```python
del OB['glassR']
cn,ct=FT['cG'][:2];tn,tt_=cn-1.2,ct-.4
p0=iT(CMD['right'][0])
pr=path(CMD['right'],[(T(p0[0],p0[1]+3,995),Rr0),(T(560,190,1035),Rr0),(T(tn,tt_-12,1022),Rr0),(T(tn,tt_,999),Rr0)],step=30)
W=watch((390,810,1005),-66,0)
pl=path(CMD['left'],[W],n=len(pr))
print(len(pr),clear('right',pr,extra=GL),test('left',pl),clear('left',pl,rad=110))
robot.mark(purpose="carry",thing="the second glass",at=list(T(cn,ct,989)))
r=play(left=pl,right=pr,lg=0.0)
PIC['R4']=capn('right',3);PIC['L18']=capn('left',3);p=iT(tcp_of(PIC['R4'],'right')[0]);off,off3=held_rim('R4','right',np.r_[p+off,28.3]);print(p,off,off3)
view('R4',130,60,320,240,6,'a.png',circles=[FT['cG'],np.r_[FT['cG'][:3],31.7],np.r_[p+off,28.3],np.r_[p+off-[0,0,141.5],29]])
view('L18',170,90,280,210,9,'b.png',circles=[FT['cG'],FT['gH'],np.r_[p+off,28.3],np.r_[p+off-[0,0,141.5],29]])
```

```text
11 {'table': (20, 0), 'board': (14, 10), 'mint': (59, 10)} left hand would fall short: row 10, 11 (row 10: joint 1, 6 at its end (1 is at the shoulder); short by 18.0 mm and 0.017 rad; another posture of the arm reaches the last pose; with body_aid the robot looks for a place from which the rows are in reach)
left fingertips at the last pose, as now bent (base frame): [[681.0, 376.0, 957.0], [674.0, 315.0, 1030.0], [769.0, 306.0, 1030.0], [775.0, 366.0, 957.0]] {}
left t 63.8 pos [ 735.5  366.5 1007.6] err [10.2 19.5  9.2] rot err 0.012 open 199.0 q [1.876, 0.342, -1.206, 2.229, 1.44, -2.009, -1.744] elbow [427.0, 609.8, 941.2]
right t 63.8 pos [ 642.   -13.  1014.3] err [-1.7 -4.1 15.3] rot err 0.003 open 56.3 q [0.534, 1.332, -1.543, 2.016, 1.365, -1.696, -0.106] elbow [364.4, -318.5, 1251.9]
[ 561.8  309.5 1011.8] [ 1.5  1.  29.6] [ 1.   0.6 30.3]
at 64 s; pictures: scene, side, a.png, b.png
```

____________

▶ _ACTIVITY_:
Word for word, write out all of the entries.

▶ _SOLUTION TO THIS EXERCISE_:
```python
del OB['glassR']
cn,ct=FT['cG'][:2];tn,tt_=cn-1.2,ct-.4
p0=iT(CMD['right'][0])
pr=path(CMD['right'],[(T(p0[0],p0[1]+3,995),Rr0),(T(560,190,1035),Rr0),(T(tn,tt_-12,1022),Rr0),(T(tn,tt_,999),Rr0)],step=30)
W=watch((390,810,1005),-66,0)
pl=path(CMD['left'],[W],n=len(pr))
print(len(pr),clear('right',pr,extra=GL),test('left',pl),clear('left',pl,rad=110))
robot.mark(purpose="carry",thing="the second glass",at=list(T(cn,ct,989)))
r=play(left=pl,right=pr,lg=0.0)
PIC['R4']=capn('right',3);PIC['L18']=capn('left',3);p=iT(tcp_of(PIC['R4'],'right')[0]);off,off3=held_rim('R4','right',np.r_[p+off,28.3]);print(p,off,off3)
view('R4',130,60,320,240,6,'a.png',circles=[FT['cG'],np.r_[FT['cG'][:3],31.7],np.r_[p+off,28.3],np.r_[p+off-[0,0,141.5],29]])
view('L18',170,90,280,210,9,'b.png',circles=[FT['cG'],FT['gH'],np.r_[p+off,28.3],np.r_[p+off-[0,0,141.5],29]])
```

```text
11 {'table': (20, 0), 'board': (14, 10), 'mint': (59, 10)} left hand would fall short: row 10, 11 (row 10: joint 1, 6 at its end (1 is at the shoulder); short by 18.0 mm and 0.017 rad; another posture of the arm reaches the last pose; with body_aid the robot looks for a place from which the rows are in reach)
left fingertips at the last pose, as now bent (base frame): [[681.0, 376.0, 957.0], [674.0, 315.0, 1030.0], [769.0, 306.0, 1030.0], [775.0, 366.0, 957.0]] {}
left t 63.8 pos [ 735.5  366.5 1007.6] err [10.2 19.5  9.2] rot err 0.012 open 199.0 q [1.876, 0.342, -1.206, 2.229, 1.44, -2.009, -1.744] elbow [427.0, 609.8, 941.2]
right t 63.8 pos [ 642.   -13.  1014.3] err [-1.7 -4.1 15.3] rot err 0.003 open 56.3 q [0.534, 1.332, -1.543, 2.016, 1.365, -1.696, -0.106] elbow [364.4, -318.5, 1251.9]
[ 561.8  309.5 1011.8] [ 1.5  1.  29.6] [ 1.   0.6 30.3]
at 64 s; pictures: scene, side, a.png, b.png
```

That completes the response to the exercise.